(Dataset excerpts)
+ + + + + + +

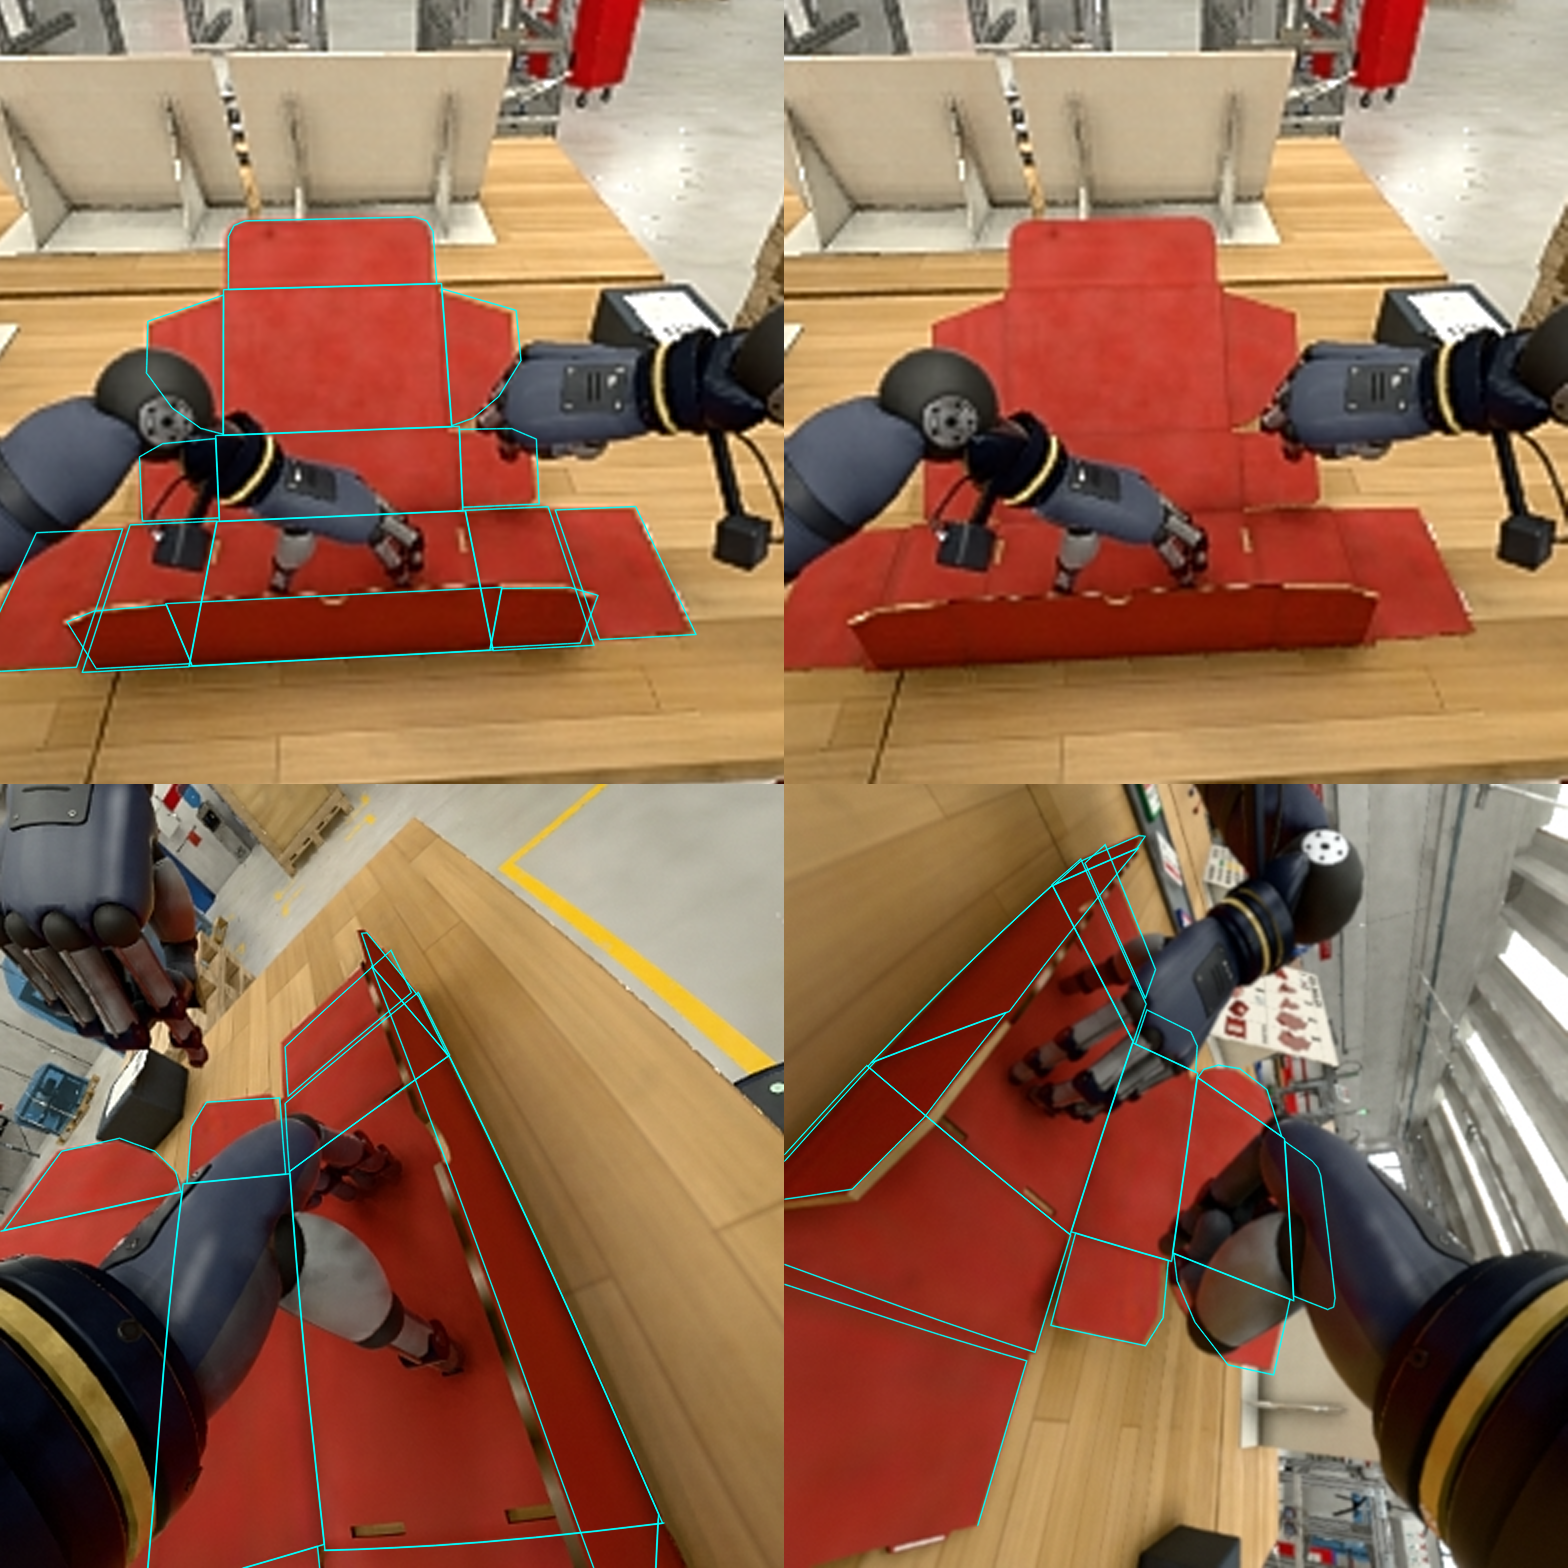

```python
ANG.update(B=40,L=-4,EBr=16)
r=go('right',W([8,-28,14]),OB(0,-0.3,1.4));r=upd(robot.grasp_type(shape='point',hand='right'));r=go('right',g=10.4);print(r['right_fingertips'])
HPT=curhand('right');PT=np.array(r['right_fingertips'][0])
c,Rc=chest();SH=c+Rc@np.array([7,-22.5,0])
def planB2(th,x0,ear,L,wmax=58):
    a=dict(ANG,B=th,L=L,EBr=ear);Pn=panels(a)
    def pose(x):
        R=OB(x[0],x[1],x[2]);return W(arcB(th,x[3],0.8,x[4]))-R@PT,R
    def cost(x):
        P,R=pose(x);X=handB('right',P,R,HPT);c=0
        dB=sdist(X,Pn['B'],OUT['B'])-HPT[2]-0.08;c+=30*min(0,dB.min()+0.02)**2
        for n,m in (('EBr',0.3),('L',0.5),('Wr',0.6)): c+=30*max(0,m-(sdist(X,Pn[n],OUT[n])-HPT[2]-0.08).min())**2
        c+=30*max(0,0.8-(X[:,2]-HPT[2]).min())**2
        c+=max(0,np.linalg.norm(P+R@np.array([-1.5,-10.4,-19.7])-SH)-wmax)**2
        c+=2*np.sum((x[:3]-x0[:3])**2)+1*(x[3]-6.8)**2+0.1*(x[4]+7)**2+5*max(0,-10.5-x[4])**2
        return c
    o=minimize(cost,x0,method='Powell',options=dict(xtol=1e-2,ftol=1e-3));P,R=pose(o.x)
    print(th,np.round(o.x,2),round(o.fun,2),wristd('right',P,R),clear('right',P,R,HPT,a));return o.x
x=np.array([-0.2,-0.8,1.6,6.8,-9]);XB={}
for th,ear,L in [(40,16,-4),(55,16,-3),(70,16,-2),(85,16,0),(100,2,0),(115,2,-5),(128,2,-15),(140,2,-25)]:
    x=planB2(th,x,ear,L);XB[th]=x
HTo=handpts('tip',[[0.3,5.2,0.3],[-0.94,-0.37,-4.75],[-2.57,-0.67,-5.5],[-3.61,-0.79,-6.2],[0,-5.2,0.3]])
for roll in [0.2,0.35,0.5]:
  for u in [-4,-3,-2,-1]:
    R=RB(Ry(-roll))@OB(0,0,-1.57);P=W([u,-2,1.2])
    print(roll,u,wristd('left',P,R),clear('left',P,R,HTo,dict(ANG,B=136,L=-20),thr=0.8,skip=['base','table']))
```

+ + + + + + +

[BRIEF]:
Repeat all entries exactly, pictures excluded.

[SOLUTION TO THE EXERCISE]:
```python
ANG.update(B=40,L=-4,EBr=16)
r=go('right',W([8,-28,14]),OB(0,-0.3,1.4));r=upd(robot.grasp_type(shape='point',hand='right'));r=go('right',g=10.4);print(r['right_fingertips'])
HPT=curhand('right');PT=np.array(r['right_fingertips'][0])
c,Rc=chest();SH=c+Rc@np.array([7,-22.5,0])
def planB2(th,x0,ear,L,wmax=58):
    a=dict(ANG,B=th,L=L,EBr=ear);Pn=panels(a)
    def pose(x):
        R=OB(x[0],x[1],x[2]);return W(arcB(th,x[3],0.8,x[4]))-R@PT,R
    def cost(x):
        P,R=pose(x);X=handB('right',P,R,HPT);c=0
        dB=sdist(X,Pn['B'],OUT['B'])-HPT[2]-0.08;c+=30*min(0,dB.min()+0.02)**2
        for n,m in (('EBr',0.3),('L',0.5),('Wr',0.6)): c+=30*max(0,m-(sdist(X,Pn[n],OUT[n])-HPT[2]-0.08).min())**2
        c+=30*max(0,0.8-(X[:,2]-HPT[2]).min())**2
        c+=max(0,np.linalg.norm(P+R@np.array([-1.5,-10.4,-19.7])-SH)-wmax)**2
        c+=2*np.sum((x[:3]-x0[:3])**2)+1*(x[3]-6.8)**2+0.1*(x[4]+7)**2+5*max(0,-10.5-x[4])**2
        return c
    o=minimize(cost,x0,method='Powell',options=dict(xtol=1e-2,ftol=1e-3));P,R=pose(o.x)
    print(th,np.round(o.x,2),round(o.fun,2),wristd('right',P,R),clear('right',P,R,HPT,a));return o.x
x=np.array([-0.2,-0.8,1.6,6.8,-9]);XB={}
for th,ear,L in [(40,16,-4),(55,16,-3),(70,16,-2),(85,16,0),(100,2,0),(115,2,-5),(128,2,-15),(140,2,-25)]:
    x=planB2(th,x,ear,L);XB[th]=x
HTo=handpts('tip',[[0.3,5.2,0.3],[-0.94,-0.37,-4.75],[-2.57,-0.67,-5.5],[-3.61,-0.79,-6.2],[0,-5.2,0.3]])
for roll in [0.2,0.35,0.5]:
  for u in [-4,-3,-2,-1]:
    R=RB(Ry(-roll))@OB(0,0,-1.57);P=W([u,-2,1.2])
    print(roll,u,wristd('left',P,R),clear('left',P,R,HTo,dict(ANG,B=136,L=-20),thr=0.8,skip=['base','table']))
```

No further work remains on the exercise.